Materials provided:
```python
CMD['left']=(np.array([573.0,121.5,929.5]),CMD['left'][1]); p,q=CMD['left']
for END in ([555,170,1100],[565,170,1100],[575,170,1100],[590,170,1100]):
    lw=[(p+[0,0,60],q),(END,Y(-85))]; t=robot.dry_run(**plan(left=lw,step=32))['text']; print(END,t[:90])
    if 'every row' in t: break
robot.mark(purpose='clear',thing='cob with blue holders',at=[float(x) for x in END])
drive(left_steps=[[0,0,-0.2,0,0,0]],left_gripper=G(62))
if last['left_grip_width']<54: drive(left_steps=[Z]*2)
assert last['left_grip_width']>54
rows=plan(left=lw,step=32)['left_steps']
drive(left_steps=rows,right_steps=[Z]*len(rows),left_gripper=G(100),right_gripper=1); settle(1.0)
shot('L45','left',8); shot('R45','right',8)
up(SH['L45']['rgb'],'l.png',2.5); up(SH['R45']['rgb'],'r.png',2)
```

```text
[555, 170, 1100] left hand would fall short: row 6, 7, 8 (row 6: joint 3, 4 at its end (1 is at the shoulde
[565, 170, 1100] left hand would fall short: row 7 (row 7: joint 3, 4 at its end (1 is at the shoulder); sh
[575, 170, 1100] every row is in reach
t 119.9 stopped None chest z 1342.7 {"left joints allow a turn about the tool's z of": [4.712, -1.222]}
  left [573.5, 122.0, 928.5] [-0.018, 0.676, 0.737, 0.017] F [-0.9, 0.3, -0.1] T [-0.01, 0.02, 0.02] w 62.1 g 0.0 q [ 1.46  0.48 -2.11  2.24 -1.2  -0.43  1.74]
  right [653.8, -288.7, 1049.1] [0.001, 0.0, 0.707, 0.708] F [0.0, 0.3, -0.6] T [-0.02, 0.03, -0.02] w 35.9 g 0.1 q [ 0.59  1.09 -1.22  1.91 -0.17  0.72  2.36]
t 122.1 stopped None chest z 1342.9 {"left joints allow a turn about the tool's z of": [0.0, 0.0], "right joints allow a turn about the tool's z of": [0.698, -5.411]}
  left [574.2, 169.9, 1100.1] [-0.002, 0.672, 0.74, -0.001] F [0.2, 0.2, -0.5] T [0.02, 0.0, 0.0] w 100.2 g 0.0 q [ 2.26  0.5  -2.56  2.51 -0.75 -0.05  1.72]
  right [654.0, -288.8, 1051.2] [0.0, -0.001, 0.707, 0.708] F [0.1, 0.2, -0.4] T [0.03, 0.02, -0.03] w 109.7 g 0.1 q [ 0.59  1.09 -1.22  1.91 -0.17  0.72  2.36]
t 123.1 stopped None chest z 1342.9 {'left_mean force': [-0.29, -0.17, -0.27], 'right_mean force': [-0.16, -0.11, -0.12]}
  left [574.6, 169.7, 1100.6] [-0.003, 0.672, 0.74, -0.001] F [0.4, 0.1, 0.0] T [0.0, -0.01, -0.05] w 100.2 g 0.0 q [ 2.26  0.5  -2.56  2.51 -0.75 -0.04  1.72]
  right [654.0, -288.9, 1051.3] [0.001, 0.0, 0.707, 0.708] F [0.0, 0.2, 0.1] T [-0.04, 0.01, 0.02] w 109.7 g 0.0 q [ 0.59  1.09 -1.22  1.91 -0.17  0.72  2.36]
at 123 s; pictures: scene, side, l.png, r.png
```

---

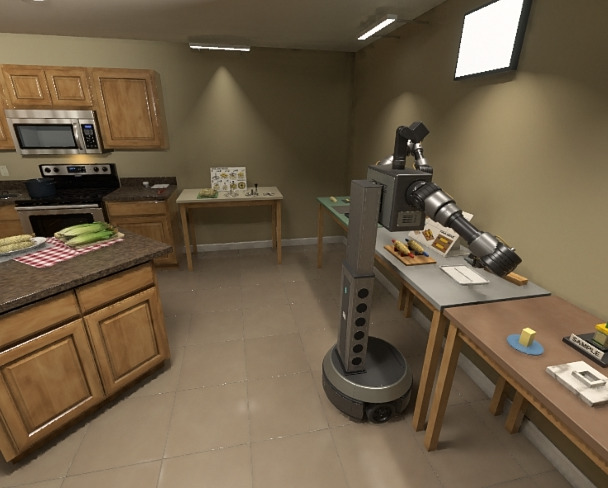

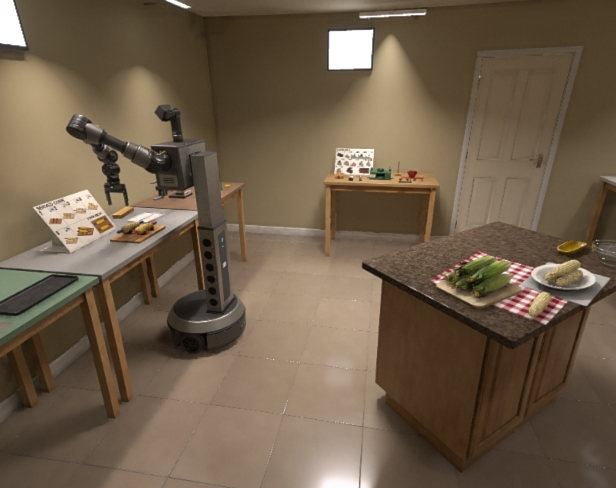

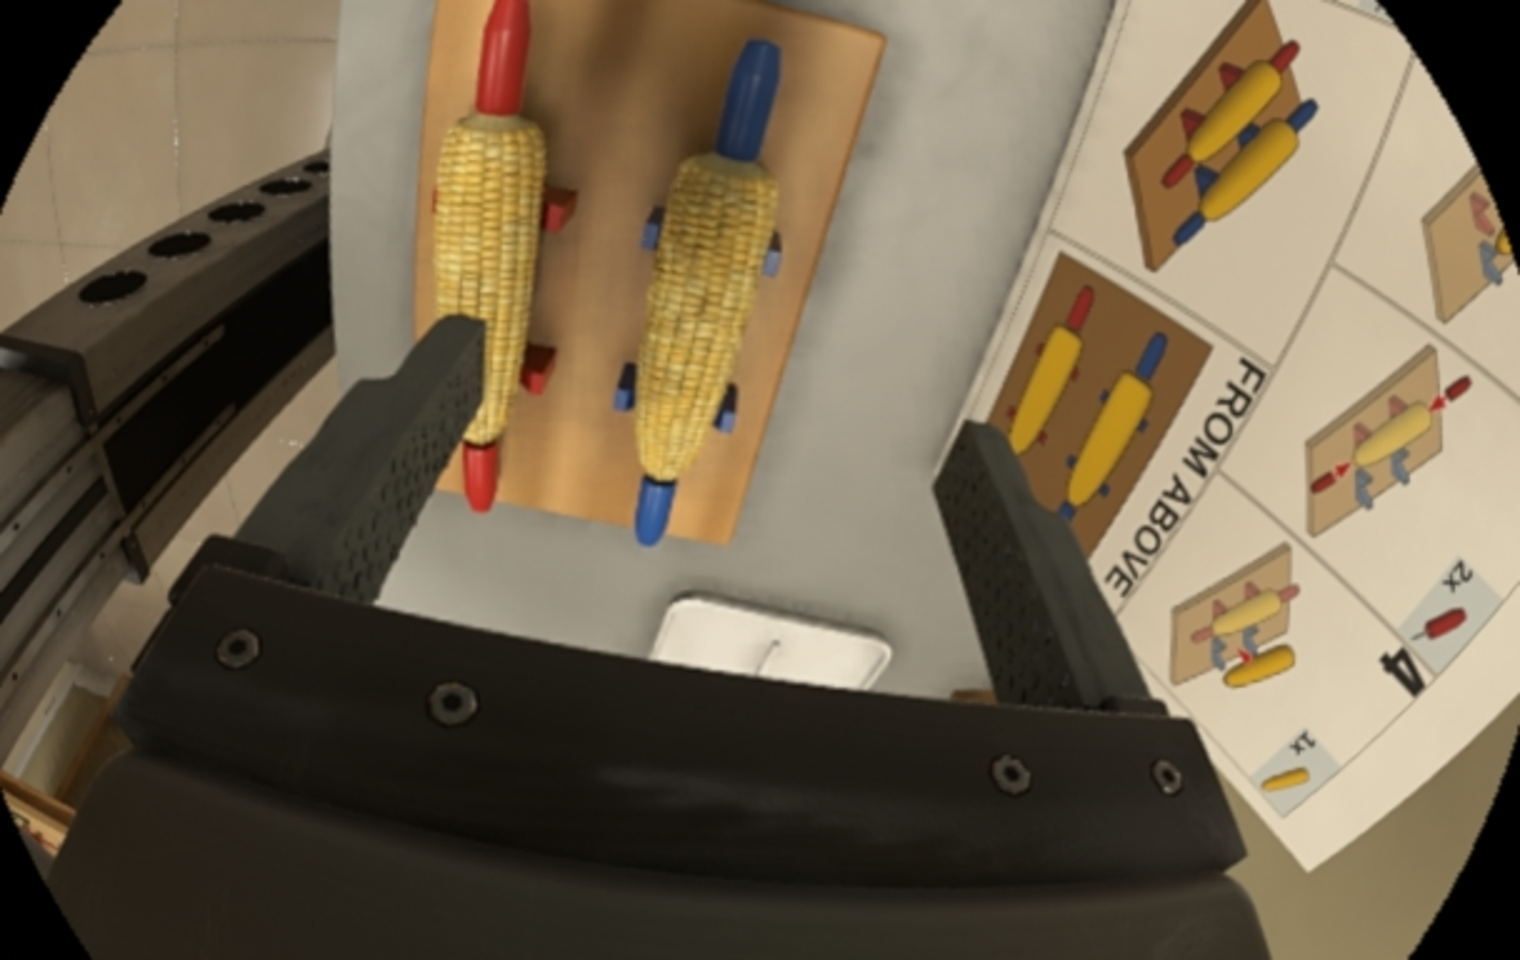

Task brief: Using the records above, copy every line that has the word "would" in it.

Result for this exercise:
[555, 170, 1100] left hand would fall short: row 6, 7, 8 (row 6: joint 3, 4 at its end (1 is at the shoulde
[565, 170, 1100] left hand would fall short: row 7 (row 7: joint 3, 4 at its end (1 is at the shoulder); sh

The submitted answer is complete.